Не будем же строги к титулярному советнику. Может быть, даже "изъятелем-то", да и проповедником разрушения, помощником разрушителей стал он благодаря этой роковой своей страсти. Любовь к "культуре" при полной к ней неспособности -- недуг, выедающий, сжигающий не только талант писательский, но и душу человеческую.

Горький уедет домой, в "чистое" свое место, но опять приедет в Европу, чтобы снова уехать. И так будет продолжаться, пока он жив. И ничего не изменится.

Дальнейшие его литературные произведения нам безразличны. Они тоже не изменятся. Ведь катастрофа, постигшая русских писателей, русскую литературу, не могла на него никак повлиять,-- просто потому, что для него ее не было.

Об этой катастрофе еще несколько слов -- с другой точки зрения.

Имели ли мы, русские, хоть приблизительное представление, в какой степени наша литература неизвестна Европе? Просто не знакома,-- никто не смотрел, никто не видал; и знакомиться с ней европейцам очень тяжело. Не в них и не в нас вина (если есть вина); должно быть, самый дух наш труден для восприятия.

Прежде мы как-то об этом не думали и мало заботились: теперь, выброшенные из России, мы лбами столкнулись с иностранцами. Мы поневоле ищем хоть какого-нибудь своего места на чужой земле. И писатели, прежде даже чем собрались с силами для новой работы, стали пытаться издавать русские свои книги на иностранных языках.

Не буду входить в подробности этих опытов, коснусь только первых итогов,-- они грустны. Но тем более виноваты мы будем, если придем в уныние и прекратим работу сближения с европейцами и усилия дать им о нас понятие. Пусть они нас судят, пусть даже осудят, но пусть хоть как-нибудь в нашей литературе разбираются.

Теперь знают они о нас плачевно мало (говорю преимущественно о Франции, где живу). Для них есть какая-то общая "âme russe" {Русская душа (фр.). }, в которой они отчета себе не отдают, да и смотрят в пол-глаза; кроме того, есть, в смысле интереса, "экзотика".

Таков, в грубых чертах, рисунок европейского отношения к русской литературе, да и вообще к русскому искусству (к русскому балету, музыкантам, художникам -- преимущественно интерес "экзотики").

Если наши писатели, всей кучей вытряхнутые в Европу, сами еще перепутаны, как шахматы в ящике, то для иностранцев они даже не шахматы, а просто шашки, все одинаковые.
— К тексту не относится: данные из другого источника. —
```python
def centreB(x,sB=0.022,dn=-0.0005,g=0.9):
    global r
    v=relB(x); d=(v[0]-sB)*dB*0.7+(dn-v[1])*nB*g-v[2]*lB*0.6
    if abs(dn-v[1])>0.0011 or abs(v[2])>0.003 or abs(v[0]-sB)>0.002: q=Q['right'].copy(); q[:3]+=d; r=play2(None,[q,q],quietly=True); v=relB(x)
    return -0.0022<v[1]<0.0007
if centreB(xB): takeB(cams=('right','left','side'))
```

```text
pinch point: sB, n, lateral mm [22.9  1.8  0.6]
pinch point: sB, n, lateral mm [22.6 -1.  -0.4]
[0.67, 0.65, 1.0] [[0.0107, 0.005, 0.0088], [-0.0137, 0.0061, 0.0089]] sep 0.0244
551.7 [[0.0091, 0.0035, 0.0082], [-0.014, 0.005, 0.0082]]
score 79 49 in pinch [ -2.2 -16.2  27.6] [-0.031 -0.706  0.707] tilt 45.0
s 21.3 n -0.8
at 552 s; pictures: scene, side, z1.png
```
Они их искренно не различают,-- да и откуда им знать, действительно, где конь, где ферзь, где пешка? Узнавать -- долгая, трудная история. И они подходят к нам с привычным критерием -- "экзотики".

"Деревня" Бунина? вещь удивительная! прекрасная! высокоинтересная! (французы специально так воспитаны, чтобы не скупиться на похвалы, раз уж они о ком-нибудь говорят); не менее, однако, любопытна! интересна! и т. д. (экзотична) и книга, положим, Гребенщикова о "сибирских" мужиках. Любезные французы даже и не подозревают, что если Бунин чистейшего огня рубин, то Гребенщиков -- дай Бог с речного берега камушек; что дома, на родной шахматной доске, Бунин стоял рядом с ферзью, а Гребенщикова на этой доске, пожалуй, и вовсе не бывало.

Я привел пример насчет Гребенщикова, этого серого повествователя-этнографа, как первый попавшийся. Таких примеров сколько угодно. Вот "Суламифь" Куприна. Аляповатая вещь, олеография, малодостойная таланта этого писателя (о нем теперешнем, о нем "в Европе" я при случае еще поговорю). Но "Суламифь" нравится,-- в ней двойная экзотика, и русская, и восточная. Нравится средне, конечно, в меру интереса к экзотике, хотя любезность и требует от француза расшаркнуться: "Это перл!"

Но, повторяю, писателям нашим нечего смущаться. Принимать, понимать данное и упорно идти вперед. Авось доживем и до первого строгого слова иностранца, до первого знака, что Европа литературную Россию глубже шкурки увидала.

С этой стороны катастрофа наша может оказаться благодетельной. Как никак -- есть же в русской литературе некий дух, от проникновения в который Европа не только не проиграет, а, пожалуй, выиграет: омолодится.

Да и нашим писателям это сближение не к худу. И у старого Запада есть чему поучиться. Выбросили литературу за окно, окно захлопнули. Ничего. Откроются когда-нибудь двери в Россию; и литература вернется туда, Бог даст, с большим, чем прежде, сознанием всемирности.